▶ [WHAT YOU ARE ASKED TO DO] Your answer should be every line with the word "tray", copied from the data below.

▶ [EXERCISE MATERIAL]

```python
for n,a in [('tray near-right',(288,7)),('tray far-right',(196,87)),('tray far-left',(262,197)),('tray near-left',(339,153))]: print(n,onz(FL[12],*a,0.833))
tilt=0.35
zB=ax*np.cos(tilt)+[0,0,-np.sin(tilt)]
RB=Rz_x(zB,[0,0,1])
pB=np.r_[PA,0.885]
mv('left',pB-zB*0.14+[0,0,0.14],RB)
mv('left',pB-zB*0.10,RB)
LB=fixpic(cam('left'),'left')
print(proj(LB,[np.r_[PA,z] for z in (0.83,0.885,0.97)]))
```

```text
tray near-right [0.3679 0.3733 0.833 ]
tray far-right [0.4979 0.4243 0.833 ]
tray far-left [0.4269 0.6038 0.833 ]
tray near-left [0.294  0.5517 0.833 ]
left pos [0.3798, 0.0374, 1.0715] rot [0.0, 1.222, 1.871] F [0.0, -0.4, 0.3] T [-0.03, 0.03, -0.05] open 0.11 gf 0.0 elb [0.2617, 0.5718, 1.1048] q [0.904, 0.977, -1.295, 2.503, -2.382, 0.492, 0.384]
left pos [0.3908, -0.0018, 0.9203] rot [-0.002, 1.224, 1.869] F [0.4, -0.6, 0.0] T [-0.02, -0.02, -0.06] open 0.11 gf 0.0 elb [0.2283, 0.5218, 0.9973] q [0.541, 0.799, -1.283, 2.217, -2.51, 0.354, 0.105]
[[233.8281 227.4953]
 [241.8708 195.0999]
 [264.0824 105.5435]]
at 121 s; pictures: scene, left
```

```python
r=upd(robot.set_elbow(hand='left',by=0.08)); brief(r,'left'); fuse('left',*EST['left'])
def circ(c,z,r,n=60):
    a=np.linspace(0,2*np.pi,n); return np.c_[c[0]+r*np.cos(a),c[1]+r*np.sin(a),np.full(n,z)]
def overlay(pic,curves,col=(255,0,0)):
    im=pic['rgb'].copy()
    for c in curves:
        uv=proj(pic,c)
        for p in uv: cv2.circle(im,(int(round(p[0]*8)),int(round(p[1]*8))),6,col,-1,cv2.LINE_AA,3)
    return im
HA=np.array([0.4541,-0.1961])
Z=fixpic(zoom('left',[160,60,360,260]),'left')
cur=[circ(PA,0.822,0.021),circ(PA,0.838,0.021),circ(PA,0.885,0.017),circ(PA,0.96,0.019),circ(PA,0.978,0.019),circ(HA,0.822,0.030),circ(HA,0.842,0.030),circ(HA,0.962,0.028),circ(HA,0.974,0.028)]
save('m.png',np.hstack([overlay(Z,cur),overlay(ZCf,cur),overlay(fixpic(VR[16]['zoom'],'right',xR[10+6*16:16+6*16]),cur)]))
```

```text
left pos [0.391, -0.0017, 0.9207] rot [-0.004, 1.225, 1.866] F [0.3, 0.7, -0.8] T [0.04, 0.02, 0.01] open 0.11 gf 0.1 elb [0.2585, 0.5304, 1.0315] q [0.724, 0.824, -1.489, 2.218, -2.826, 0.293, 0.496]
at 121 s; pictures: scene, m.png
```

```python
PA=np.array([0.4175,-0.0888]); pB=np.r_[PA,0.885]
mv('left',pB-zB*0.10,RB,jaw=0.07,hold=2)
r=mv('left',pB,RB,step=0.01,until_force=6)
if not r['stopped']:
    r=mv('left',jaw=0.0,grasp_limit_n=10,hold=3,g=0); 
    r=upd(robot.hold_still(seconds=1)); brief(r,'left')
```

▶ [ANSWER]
for n,a in [('tray near-right',(288,7)),('tray far-right',(196,87)),('tray far-left',(262,197)),('tray near-left',(339,153))]: print(n,onz(FL[12],*a,0.833))
tray near-right [0.3679 0.3733 0.833 ]
tray far-right [0.4979 0.4243 0.833 ]
tray far-left [0.4269 0.6038 0.833 ]
tray near-left [0.294  0.5517 0.833 ]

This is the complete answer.